Orang Indonesia dari Sabang sampai Merauke lebih mengutamakan kebersamaan daripada perbedaan. Misalnya, tidak jarang kita mendengar orang mengatakan bahwa ”agama-agama itu seperti sungai, yang semua berasal dari gunung dan semua pula bermuara di laut”.
Sikap terbuka sejenis ini tampil di dalam pernyataan-pernyataan rakyat sebagai sesuatu yang hadir dengan begitu saja, tanpa perlu dirumuskan secara intelektual.
Poster perjuangan di atas memperlihatkan bagaimana humanisme spontan ini hadir, bahkan di tengah kemelut fisik. Sang pejuang di poster, dengan tangan terkepalnya, tidak segan-segan menyanyikan lagu asing, ”La Marseillais”", untuk menuntut kemerdekaan Indonesia.
Sebagaimana perintis revolusi Perancis tahun 1989 memperjuangkan kebebasan dari cengkraman kaum feodal, demikian pula pelaku revolusi Indonesia memperjuangkan kemerdekaan, yaitu pembebasan dari cengkraman penguasa asing.
Artinya Soekarno, Hatta, dan para pejuang melihat gerakan pembebasan/kemerdekaan bangsa Indonesia sebagai bagian dari proses yang lebih luas, yaitu proses emansipasi manusia.

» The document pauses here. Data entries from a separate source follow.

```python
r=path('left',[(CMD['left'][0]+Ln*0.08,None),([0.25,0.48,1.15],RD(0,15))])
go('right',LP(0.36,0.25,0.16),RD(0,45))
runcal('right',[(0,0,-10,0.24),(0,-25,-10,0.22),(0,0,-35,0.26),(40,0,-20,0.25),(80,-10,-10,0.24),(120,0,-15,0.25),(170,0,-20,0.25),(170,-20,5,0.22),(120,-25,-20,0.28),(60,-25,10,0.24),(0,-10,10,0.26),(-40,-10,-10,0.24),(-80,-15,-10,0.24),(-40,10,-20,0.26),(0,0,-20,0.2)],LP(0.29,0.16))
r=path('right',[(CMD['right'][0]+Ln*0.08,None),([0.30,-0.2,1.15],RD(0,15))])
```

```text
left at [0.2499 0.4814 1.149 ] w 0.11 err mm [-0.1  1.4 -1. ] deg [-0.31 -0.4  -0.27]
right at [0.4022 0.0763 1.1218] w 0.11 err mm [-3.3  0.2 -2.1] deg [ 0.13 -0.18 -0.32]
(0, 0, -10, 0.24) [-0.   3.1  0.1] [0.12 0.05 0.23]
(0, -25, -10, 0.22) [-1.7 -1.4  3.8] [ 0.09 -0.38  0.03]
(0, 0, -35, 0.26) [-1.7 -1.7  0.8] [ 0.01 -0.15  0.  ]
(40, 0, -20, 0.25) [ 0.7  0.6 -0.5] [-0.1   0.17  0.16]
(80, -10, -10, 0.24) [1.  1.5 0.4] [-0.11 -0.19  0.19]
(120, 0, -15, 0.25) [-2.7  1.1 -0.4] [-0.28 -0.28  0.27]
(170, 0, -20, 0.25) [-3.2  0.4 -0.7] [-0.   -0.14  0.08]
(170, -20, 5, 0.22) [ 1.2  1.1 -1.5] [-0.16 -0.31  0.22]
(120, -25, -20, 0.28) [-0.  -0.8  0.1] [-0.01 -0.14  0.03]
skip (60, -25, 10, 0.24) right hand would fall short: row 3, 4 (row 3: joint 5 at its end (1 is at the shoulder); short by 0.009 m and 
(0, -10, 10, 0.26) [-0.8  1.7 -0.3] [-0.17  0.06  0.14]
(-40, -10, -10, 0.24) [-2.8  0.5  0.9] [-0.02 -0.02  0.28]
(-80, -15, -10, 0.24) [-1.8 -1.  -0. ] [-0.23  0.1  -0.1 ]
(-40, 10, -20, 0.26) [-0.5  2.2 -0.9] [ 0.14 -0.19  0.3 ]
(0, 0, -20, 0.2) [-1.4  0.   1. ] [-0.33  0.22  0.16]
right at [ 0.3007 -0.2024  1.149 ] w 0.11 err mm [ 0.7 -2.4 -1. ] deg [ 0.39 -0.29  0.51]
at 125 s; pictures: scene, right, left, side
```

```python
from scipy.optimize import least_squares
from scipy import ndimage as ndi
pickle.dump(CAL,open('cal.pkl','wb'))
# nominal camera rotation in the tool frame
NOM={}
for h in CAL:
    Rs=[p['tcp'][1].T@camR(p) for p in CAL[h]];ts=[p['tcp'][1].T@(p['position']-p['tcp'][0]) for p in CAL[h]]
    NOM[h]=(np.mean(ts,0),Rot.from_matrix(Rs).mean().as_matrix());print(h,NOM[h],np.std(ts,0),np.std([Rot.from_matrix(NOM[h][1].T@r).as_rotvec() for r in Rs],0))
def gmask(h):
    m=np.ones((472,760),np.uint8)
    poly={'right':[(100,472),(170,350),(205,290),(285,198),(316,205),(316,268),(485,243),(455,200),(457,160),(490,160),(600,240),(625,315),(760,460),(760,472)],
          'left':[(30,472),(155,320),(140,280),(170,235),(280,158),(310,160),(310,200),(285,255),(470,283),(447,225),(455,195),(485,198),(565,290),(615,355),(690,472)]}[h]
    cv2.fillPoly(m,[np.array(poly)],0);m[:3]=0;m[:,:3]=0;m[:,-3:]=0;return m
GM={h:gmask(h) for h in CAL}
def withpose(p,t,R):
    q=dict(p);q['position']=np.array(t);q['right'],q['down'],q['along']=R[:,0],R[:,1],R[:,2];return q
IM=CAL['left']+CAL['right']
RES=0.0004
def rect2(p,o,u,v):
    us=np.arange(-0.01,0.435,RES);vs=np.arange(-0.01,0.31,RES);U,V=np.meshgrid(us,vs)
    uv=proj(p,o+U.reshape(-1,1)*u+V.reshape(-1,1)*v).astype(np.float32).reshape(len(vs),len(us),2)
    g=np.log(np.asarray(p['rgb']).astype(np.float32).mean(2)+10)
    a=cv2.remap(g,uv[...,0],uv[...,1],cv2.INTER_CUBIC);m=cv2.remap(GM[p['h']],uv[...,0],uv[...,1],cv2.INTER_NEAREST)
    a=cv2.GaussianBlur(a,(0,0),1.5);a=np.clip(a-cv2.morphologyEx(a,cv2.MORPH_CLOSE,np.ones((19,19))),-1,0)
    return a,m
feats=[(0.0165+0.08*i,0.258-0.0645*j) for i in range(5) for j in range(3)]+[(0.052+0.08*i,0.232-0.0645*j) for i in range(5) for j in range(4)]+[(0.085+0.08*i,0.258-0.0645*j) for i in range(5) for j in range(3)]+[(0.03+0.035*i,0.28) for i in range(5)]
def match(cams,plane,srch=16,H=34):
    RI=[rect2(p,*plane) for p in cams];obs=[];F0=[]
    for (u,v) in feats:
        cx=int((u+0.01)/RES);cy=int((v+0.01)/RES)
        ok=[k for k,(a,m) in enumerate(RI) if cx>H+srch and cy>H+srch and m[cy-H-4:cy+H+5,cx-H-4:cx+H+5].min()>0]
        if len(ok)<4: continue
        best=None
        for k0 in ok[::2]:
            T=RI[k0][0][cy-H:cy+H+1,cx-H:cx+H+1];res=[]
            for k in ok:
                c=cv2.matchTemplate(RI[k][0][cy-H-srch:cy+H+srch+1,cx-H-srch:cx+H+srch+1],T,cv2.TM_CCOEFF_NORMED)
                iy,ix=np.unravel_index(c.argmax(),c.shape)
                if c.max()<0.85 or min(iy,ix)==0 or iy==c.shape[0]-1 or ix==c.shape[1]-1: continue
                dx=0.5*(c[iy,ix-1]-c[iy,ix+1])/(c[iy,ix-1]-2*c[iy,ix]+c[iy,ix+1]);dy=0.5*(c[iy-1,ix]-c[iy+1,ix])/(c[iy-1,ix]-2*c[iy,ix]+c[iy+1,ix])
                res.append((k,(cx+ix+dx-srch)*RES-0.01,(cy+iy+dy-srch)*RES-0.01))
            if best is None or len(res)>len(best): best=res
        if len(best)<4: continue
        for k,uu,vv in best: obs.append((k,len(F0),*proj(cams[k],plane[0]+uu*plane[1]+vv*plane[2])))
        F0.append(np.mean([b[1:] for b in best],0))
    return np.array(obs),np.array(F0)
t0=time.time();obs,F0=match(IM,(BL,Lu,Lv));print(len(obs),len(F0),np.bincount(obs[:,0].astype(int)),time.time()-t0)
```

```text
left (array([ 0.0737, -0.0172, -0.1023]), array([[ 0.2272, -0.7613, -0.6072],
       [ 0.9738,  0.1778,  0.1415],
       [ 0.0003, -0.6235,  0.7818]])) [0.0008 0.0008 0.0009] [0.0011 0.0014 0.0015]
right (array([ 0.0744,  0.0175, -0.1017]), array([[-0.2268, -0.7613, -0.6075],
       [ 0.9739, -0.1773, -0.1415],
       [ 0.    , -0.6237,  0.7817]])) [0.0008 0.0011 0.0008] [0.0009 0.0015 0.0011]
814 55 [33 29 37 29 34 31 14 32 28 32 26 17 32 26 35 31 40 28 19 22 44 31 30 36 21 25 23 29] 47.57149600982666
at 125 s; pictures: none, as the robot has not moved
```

Bagi mereka, kemerdekaan dan kemanusiaan pada galibnya adalah dua sisi dari sifat pembebasan yang tunggal.
Jadi, bukan kebetulan apabila hal ini diangkat menjadi sila Pancasila.
Pada saat kita merayakan tiga perempat abad kemerdekaan Indonesia, hal-hal di atas ini amat penting. Bukankah kondisi Indonesia kini relatif lebih baik daripada hampir semua bangsa multietnis lainnya?
Mengapa? Karena Indonesia kini tetap setia pada warisan kultural-politik para pendirinya di atas. Di dalam negeri, para pendiri bangsa ini lebih mengedepankan kebersamaan (suku/agama) daripada perbedaan. Di luar negeri, merka menerapkan ragam nasionalisme yang diilhami kemanusiaan. Ini dilengkapi perangkat ideologis/institusional yang memperkokoh kedua hal di atas.
Bisa jadi gelombang identitas agama akan tetap menerpa negeri ini selama sepuluh atau dua puluh tahun lagi. Bisa juga pula bahwa neonasionalisme keras yang gejalanya kini terlihat dari Barat sampai ke Timur akan mengganggu ketenangan lautannya.
Namun, selama Indonesia berpegang teguh pada prinsip-prinsip di atas, dan selama perhatian lebih besar diberikan pada persoalan lingkungan dan keadilan sosial, kami yakin bahwa negeri kepulauan ini akan semakin aman sentosa.